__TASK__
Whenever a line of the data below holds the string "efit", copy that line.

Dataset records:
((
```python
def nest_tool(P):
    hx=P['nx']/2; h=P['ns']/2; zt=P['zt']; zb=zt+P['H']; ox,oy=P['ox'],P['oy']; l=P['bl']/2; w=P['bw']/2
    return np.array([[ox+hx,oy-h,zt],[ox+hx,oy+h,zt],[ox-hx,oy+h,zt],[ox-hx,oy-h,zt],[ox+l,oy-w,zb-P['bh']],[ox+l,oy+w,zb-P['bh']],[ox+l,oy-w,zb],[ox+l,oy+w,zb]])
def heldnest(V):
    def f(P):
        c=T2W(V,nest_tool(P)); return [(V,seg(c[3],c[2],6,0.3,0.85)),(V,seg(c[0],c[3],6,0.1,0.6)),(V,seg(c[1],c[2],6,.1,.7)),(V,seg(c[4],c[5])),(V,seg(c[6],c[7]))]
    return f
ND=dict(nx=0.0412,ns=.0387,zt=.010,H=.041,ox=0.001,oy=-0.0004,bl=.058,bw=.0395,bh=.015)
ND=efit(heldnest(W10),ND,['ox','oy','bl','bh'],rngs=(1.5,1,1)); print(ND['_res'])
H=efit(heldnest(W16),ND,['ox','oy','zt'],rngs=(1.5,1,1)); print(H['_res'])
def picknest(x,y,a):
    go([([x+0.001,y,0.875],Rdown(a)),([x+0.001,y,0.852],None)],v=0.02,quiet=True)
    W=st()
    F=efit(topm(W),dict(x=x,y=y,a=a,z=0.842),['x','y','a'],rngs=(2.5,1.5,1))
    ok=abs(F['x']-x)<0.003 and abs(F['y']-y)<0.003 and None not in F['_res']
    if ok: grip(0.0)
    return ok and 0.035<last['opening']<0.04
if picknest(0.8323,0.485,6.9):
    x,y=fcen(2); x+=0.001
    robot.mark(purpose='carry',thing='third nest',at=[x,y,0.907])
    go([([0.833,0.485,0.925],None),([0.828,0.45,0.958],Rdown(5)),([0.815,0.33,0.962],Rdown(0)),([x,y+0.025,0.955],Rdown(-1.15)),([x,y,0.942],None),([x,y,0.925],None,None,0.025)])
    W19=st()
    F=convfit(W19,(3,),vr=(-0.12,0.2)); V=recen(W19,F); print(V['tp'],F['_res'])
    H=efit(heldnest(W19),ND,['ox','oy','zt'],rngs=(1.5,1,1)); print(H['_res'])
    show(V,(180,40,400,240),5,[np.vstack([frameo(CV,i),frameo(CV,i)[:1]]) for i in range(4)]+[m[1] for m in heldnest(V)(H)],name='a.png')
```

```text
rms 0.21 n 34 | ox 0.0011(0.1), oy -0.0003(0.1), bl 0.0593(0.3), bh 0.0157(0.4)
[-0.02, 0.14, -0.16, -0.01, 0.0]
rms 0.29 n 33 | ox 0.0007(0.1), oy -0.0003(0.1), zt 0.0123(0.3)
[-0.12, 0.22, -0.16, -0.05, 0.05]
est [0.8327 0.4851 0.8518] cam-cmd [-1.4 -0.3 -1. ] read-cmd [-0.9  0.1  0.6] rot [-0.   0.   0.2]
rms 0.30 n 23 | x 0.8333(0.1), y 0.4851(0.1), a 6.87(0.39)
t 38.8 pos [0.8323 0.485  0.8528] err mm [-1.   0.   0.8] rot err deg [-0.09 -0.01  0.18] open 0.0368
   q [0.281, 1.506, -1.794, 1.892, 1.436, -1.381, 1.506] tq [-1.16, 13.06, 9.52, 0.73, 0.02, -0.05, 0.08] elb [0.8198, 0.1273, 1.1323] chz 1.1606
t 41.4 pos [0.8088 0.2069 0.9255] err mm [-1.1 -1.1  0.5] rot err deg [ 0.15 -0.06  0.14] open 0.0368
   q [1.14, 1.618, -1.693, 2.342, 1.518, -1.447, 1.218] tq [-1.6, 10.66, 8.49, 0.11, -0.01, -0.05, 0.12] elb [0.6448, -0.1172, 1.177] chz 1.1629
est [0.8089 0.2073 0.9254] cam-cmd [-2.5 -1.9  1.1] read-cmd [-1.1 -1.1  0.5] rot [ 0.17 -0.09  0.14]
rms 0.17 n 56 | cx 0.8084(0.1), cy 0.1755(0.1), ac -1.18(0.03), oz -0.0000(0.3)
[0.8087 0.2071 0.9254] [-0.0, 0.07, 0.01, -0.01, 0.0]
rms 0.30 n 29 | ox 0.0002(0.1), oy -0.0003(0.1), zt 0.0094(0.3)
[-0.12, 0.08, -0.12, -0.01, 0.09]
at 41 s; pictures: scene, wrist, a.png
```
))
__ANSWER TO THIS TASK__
ND=efit(heldnest(W10),ND,['ox','oy','bl','bh'],rngs=(1.5,1,1)); print(ND['_res'])
H=efit(heldnest(W16),ND,['ox','oy','zt'],rngs=(1.5,1,1)); print(H['_res'])
    F=efit(topm(W),dict(x=x,y=y,a=a,z=0.842),['x','y','a'],rngs=(2.5,1.5,1))
    H=efit(heldnest(W19),ND,['ox','oy','zt'],rngs=(1.5,1,1)); print(H['_res'])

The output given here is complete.